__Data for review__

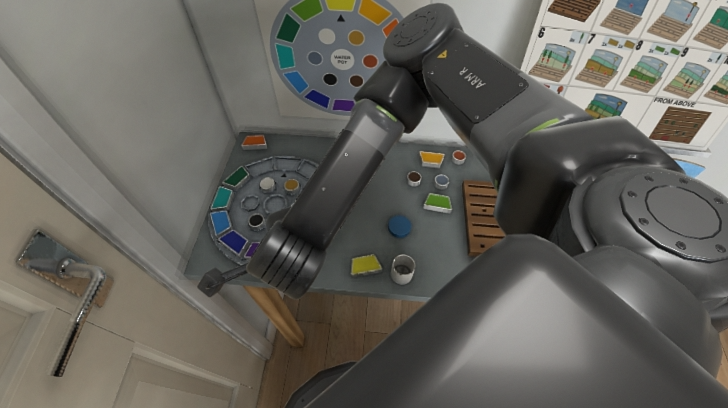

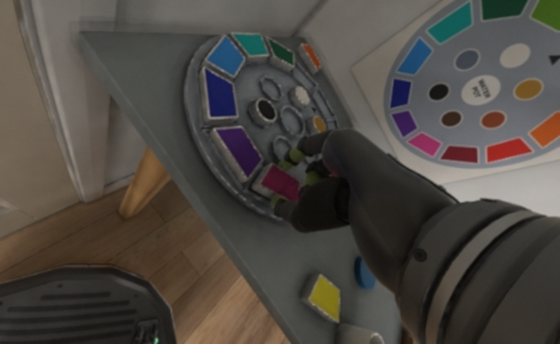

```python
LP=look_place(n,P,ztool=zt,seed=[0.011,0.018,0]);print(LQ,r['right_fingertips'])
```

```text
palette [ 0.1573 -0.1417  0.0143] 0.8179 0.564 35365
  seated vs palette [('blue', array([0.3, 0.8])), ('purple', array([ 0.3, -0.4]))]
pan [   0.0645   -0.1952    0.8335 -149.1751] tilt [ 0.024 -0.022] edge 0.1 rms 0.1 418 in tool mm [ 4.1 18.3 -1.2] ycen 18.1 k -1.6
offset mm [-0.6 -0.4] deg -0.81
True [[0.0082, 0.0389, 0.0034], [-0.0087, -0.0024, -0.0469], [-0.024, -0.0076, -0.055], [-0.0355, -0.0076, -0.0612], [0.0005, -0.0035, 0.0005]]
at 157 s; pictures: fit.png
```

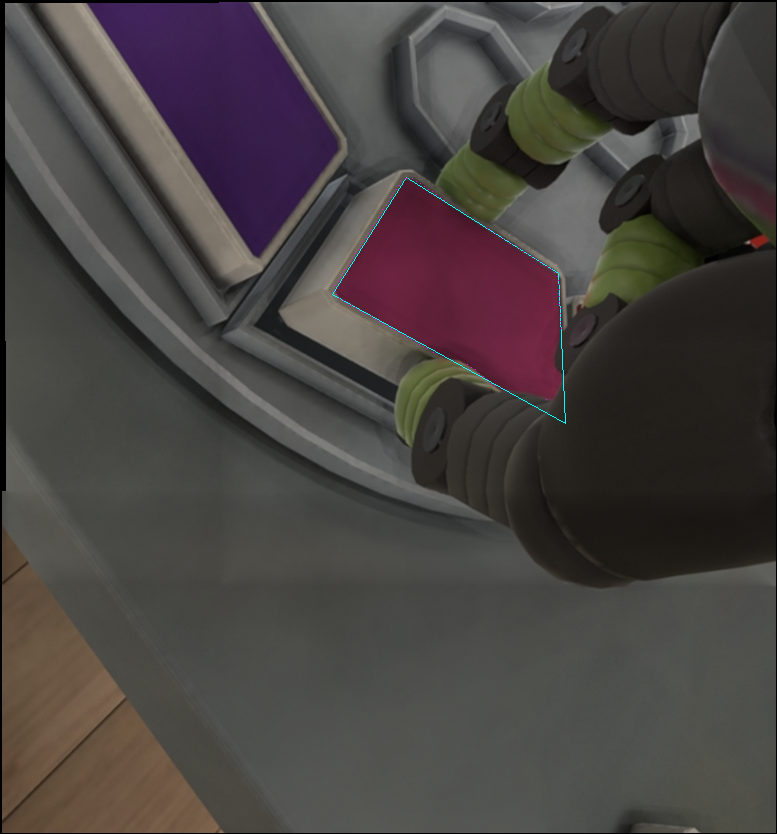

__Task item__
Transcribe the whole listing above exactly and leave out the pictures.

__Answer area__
```python
LP=look_place(n,P,ztool=zt,seed=[0.011,0.018,0]);print(LQ,r['right_fingertips'])
```

```text
palette [ 0.1573 -0.1417  0.0143] 0.8179 0.564 35365
  seated vs palette [('blue', array([0.3, 0.8])), ('purple', array([ 0.3, -0.4]))]
pan [   0.0645   -0.1952    0.8335 -149.1751] tilt [ 0.024 -0.022] edge 0.1 rms 0.1 418 in tool mm [ 4.1 18.3 -1.2] ycen 18.1 k -1.6
offset mm [-0.6 -0.4] deg -0.81
True [[0.0082, 0.0389, 0.0034], [-0.0087, -0.0024, -0.0469], [-0.024, -0.0076, -0.055], [-0.0355, -0.0076, -0.0612], [0.0005, -0.0035, 0.0005]]
at 157 s; pictures: fit.png
```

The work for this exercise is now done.